Commercial plumber working on HVAC pipework installation in UK construction site
Skilled pipefitter commissioning large-scale HVAC pipework on a modern UK construction site.

Official JIB-PMES Announcement: Key Details

The JIB-PMES announced the agreement on 26 November 2025, confirming that the industrial parties (employers and unions) had reached consensus on wage and allowance increases for the next two years.

Core Agreement Terms:

  • 5 January 2026: All NWRA wages and allowances increase by 3.4%

  • 4 January 2027: All NWRA wages and allowances increase by 3.4%

  • Lodging allowance: Increases from £51.59 to £53.40 per night (January 2026)

  • Sick pay: Increases by 2.7% (2026) and 5.3% (2027)

  • Mileage allowance: 45p per mile (existing rate, aligned with HMRC tax-free limit)

  • Welding supplement: 66p per hour (2025), subject to 3.4% uplift

The agreement has been circulated to all JIB-PMES participating employers and contractors.
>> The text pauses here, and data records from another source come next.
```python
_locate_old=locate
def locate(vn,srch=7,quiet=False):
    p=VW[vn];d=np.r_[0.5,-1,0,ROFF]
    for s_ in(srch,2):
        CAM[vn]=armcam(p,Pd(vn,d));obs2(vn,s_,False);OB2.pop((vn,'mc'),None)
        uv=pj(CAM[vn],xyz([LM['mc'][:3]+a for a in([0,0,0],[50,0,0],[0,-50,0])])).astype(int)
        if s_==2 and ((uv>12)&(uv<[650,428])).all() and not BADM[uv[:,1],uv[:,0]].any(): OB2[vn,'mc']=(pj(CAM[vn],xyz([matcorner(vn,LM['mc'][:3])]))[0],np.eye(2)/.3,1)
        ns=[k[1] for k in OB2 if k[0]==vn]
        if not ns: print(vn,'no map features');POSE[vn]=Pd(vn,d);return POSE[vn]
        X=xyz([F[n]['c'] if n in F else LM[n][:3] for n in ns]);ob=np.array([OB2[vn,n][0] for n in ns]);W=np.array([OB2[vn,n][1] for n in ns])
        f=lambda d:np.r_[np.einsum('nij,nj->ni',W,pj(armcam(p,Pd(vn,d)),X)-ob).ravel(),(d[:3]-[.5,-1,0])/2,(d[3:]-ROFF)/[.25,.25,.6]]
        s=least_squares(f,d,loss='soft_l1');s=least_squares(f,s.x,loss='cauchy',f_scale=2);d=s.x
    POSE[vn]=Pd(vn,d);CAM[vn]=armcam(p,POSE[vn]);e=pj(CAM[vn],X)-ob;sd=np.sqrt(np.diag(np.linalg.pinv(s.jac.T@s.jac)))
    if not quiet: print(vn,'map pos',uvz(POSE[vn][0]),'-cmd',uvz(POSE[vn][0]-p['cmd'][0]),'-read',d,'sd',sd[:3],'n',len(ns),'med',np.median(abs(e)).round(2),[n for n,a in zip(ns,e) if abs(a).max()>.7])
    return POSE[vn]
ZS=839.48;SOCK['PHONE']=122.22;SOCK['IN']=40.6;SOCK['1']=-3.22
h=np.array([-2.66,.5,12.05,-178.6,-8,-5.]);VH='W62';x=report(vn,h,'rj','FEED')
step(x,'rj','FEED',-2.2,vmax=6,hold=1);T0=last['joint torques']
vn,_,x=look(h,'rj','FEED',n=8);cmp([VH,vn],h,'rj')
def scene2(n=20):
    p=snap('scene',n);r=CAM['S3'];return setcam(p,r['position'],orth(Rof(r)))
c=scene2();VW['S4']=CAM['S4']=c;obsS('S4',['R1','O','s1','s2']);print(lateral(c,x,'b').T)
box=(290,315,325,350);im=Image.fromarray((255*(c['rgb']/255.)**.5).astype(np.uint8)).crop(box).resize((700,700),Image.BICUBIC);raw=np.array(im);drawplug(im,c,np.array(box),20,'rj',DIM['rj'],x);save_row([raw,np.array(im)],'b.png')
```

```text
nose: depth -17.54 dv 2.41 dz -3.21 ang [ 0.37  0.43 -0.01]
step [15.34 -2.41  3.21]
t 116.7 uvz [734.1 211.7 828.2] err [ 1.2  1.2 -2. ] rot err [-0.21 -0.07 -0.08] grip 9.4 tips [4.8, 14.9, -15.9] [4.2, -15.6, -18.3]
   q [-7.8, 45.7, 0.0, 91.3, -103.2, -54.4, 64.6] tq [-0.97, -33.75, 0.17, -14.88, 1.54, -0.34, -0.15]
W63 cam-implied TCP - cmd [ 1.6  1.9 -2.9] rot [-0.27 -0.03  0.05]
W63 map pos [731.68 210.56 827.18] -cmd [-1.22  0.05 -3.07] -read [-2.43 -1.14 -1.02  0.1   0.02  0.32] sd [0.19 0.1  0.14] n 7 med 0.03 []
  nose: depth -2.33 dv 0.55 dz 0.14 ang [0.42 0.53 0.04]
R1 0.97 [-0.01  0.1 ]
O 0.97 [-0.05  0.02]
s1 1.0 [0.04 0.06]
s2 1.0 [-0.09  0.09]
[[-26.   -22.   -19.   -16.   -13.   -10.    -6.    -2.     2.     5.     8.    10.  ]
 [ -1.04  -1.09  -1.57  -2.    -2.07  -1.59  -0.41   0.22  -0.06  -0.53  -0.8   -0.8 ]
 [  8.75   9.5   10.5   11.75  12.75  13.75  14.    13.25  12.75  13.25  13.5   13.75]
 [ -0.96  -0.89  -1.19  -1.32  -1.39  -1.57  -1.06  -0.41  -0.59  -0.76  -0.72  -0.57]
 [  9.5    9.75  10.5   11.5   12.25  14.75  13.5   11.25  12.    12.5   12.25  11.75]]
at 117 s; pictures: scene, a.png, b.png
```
Updated NWRA handbooks reflecting the new rates will be issued in early 2026.

Important Note on Rates:

JIB-PMES has not yet published full hourly rate tables for 2026 and 2027. The rates shown throughout this article are estimates based on applying the 3.4% increase to published 2025 figures. Employers should refer to official JIB-PMES documentation when finalising payroll.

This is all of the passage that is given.